Bu sayfayı yazdır

The Highwayman - Türkçe Çeviri

30 Eyl 2016

Eşkıya*

Bölüm I

Rüzgar, fırtınayla titreşen ağaçların arasından bir karanlık seli gibi akıyordu. Ay, sisli bir denizde bata çıka ilerleyen bir gemi gibi, bir görünüyor, bir kayboluyordu. Ufuk çizgisine yakın, bozkırın üzerinde kıvrılarak ilerleyen yol, ay ışığının altında gökyüzüne bağlanmış bir kurdela kıvrılıyordu ve eşkıya, atını ağır adımlarla sürerek yaklaştı. Yavaş yavaş, eski hanın pejmürde kapısında belirdi.

Fransız usulü üçgen şapkası, çenesini sardığı atkı, koyu şarap rengi kadife bir ceket, geyik derisinden kahverengi bir pantolon ve dizlerinin üzerine kadar gelen çizmesi, vücudunu tek bir kırışık yapmadan sıkıca sarmıştı. Gözlerinde, bir kıymetli taşın parıltısına benzer bir ışıkla sürmüştü atını, tabancasının ve süvari kılıcının kabzası ay ışığında parıldayarak.  Hanın bahçesinde, kapı önündeki taş döşemede tıkırtısı ve çınlaması duyuldu. Kamçısıyla panjurlara hafifçe vurdu, fakat gecenin karanlığında pencereler sımsıkı kapatılmış, sürgülenmişti. Pencereye doğru hafifçe bir ıslık melodisi çaldı. Han sahibinin kara gözlü kızı Bess, karanlıkta saçlarını örerken ıslığı duydu.

Karanlığın içinde, ahırın kapısı gıcırdadı, seyis Tim de dinliyordu, soluk ve avurtları çökmüş suratıyla, çılgınlıkla dolu iki küçük kovuktan ibaret gözleri, küflü saman sarısı saçlarıyla.

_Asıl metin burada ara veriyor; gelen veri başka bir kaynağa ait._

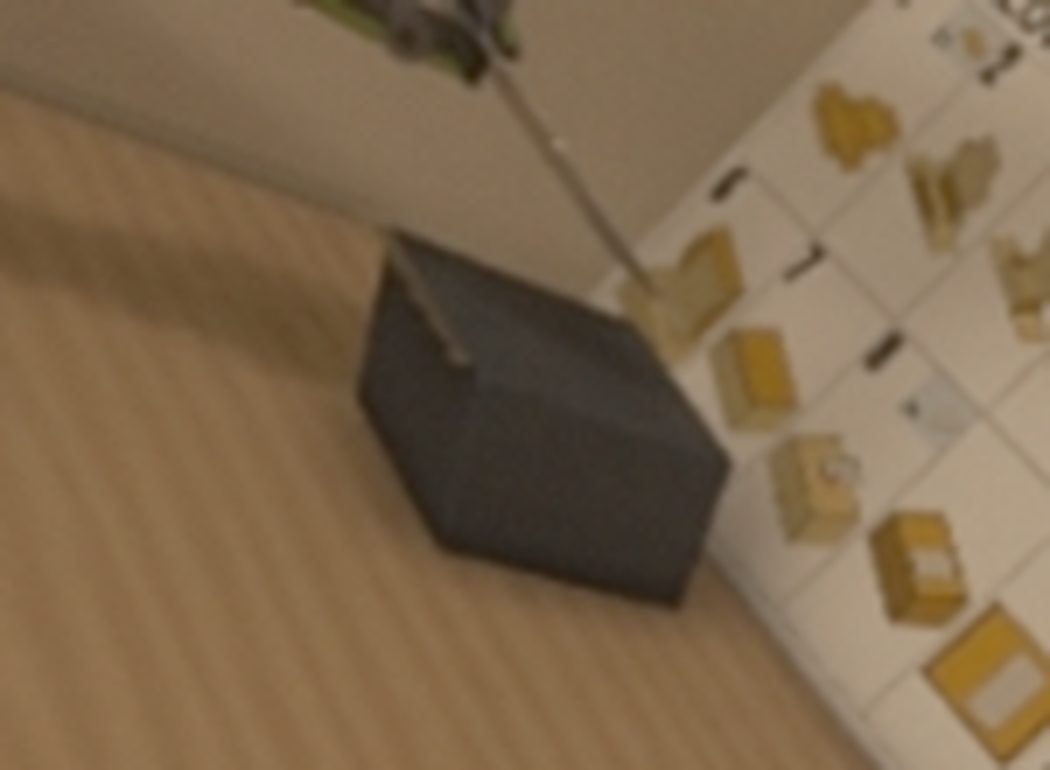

O da Bess’e aşıktı, kıpkırmızı dudaklı Bess’e, han sahibinin kızına. Bir köpek gibi aptal bakışlarıyla eğilip dinledi ve eşkıyanın sözlerini duydu:

-…son bir öpücük ver, güzel sevgilim, bugün büyük bir vurgun peşindeyim. Gün ışımadan sapsarı altınlarla geleceğim. Fakat peşime düşerler ve gün boyu kovalarlarsa, ay ışığında beni bekle. Yolumu cehennem de kapatsa, ayışığında sana geleceğim. Unutma, ayışığında bekle beni…

Üzengilerde dikildi. Elini son defa uzattı. Bess, pervazda saçlarını çözünce, yüzü ateşle dağlamışlar gibi yandı, göğsünden simsiyah bir sel gibi yükselen dumanın lülelerini öpüp kıza üfürdü. Ah, ayışığında tatlı tatlı parlayan o sevda ateşinin dumanı! Sonra dizginlere asılıp, ay yularının üzerinde parlarken batıya sürdü atını. 

Bölüm II

Şafakta gelmedi. Öğlen de. Neden sonra, sararan gün batımında, ay yükselmeden evvel, yol eflatun bozkırın üstünde bir çingene kurdelası gibi pespembe kıvrılırken, kırmızı ceketli kolcular geldi, Kral George’un adamları, eski hanın kapısına yaklaştılar. Han sahibine tek kelime etmediler, soğuk birasından içmekle yetindiler. Fakat birden, kızını derdest edip, ağzına kumaş tıkıştırıp, daracık yatağının ayaklarından birine bağladılar. İkisi, penceresinin pervazının yanına çöktü, yanlarında tüfekleriyle. Bütün pencerelerde ölüm vardı ve karanlık bir pencereden cehennem izliyordu yolu, Bess sevgilisinin geleceği yola korkuyla bakarken. 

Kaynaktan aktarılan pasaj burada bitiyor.